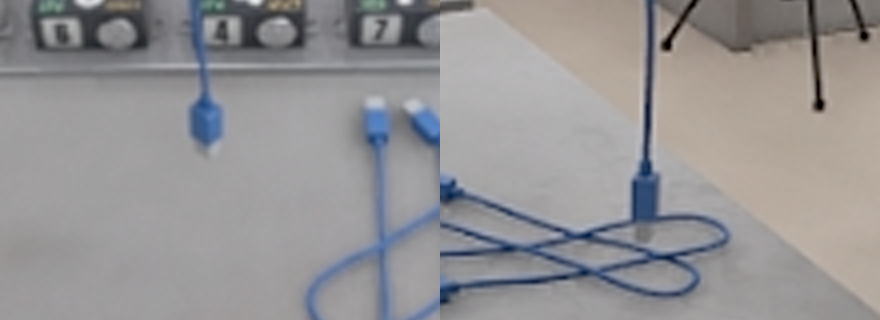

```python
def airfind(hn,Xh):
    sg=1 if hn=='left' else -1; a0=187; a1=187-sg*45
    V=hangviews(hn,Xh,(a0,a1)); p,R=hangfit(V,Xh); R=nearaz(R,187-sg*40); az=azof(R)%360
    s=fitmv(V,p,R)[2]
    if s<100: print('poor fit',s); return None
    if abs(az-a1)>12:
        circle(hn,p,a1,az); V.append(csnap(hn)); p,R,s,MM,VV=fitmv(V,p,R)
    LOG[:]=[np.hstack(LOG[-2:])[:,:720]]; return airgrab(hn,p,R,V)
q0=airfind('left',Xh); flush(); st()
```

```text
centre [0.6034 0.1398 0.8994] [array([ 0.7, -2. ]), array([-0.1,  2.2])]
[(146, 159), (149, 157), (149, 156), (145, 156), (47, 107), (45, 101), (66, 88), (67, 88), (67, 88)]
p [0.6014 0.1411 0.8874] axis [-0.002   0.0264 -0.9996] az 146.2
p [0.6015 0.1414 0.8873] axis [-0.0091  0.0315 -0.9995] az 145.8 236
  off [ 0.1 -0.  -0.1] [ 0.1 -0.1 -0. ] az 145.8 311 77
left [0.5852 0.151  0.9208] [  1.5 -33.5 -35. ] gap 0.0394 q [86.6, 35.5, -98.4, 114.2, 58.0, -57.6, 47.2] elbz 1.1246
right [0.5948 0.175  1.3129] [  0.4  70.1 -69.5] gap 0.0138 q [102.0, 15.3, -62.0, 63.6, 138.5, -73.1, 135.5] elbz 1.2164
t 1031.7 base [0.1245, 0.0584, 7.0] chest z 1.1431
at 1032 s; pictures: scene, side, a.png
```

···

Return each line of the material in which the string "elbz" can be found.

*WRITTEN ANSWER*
left [0.5852 0.151  0.9208] [  1.5 -33.5 -35. ] gap 0.0394 q [86.6, 35.5, -98.4, 114.2, 58.0, -57.6, 47.2] elbz 1.1246
right [0.5948 0.175  1.3129] [  0.4  70.1 -69.5] gap 0.0138 q [102.0, 15.3, -62.0, 63.6, 138.5, -73.1, 135.5] elbz 1.2164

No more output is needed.